Fortune News | Feb 24,2024
Headline inflation, an indicator of the cost of living, rose for the second successive month to 22.3pc, marking the highest figure of the new fiscal year.
Measured by the Consumer Price Index (CPI), the average rate of increase in the price of goods and services depicts a 0.7-percentage-point rise from the previous month, according to the latest data from the Central Statistical Agency (CSA).
Primary upward pressure came from a surge in food product prices, mainly cereals and vegetables. The rate is more than double the figure that the government targeted for the current fiscal year.

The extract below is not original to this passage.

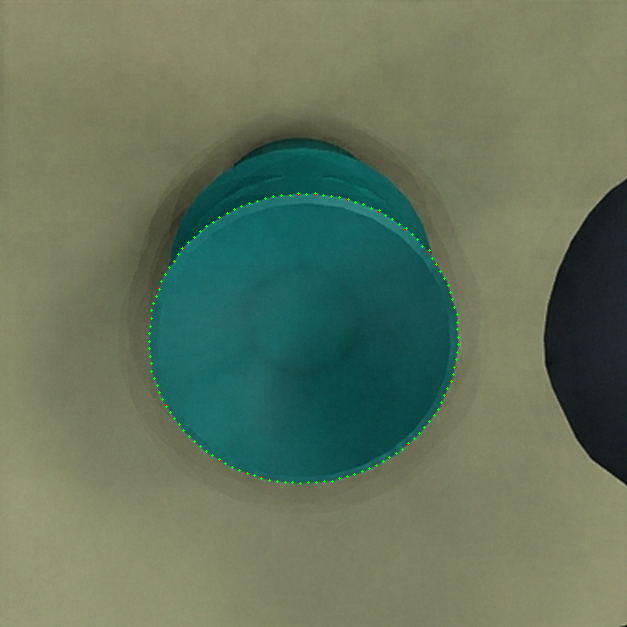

For the newly started budget year, the Ministry of Finance intended to control the headline inflation rate to single digits at 9.8pc. This is despite the 19.9pc annualised average inflation rate that was registered in the recently ended fiscal year.
In July, food inflation registered an almost two-percentage-point rise, while non-food inflation has shown a slight dip of 0.8 percentage points.
Vegetables - onions, potatoes and tomatoes in particular - registered a rapid surge in their prices and tended to drive up overall food inflation. The cost of black pepper also continued to rise last month following the trend of previous months, according to the report.
Since May, the prices of onions and tomatoes, which are widely consumed in many households throughout the country, have doubled. Currently, onions and tomatoes are sold at 30 Br and 28 Br a kilogram, respectively.
The rise in inflation in the non-food component is steadily increasing due to soaring prices for alcohol and tobacco, khat, housing repair and maintenance, energy, transportation and medical care.
On a month-to-month basis, which measures the price change between the two latest months, inflation rose by two percent from June to July.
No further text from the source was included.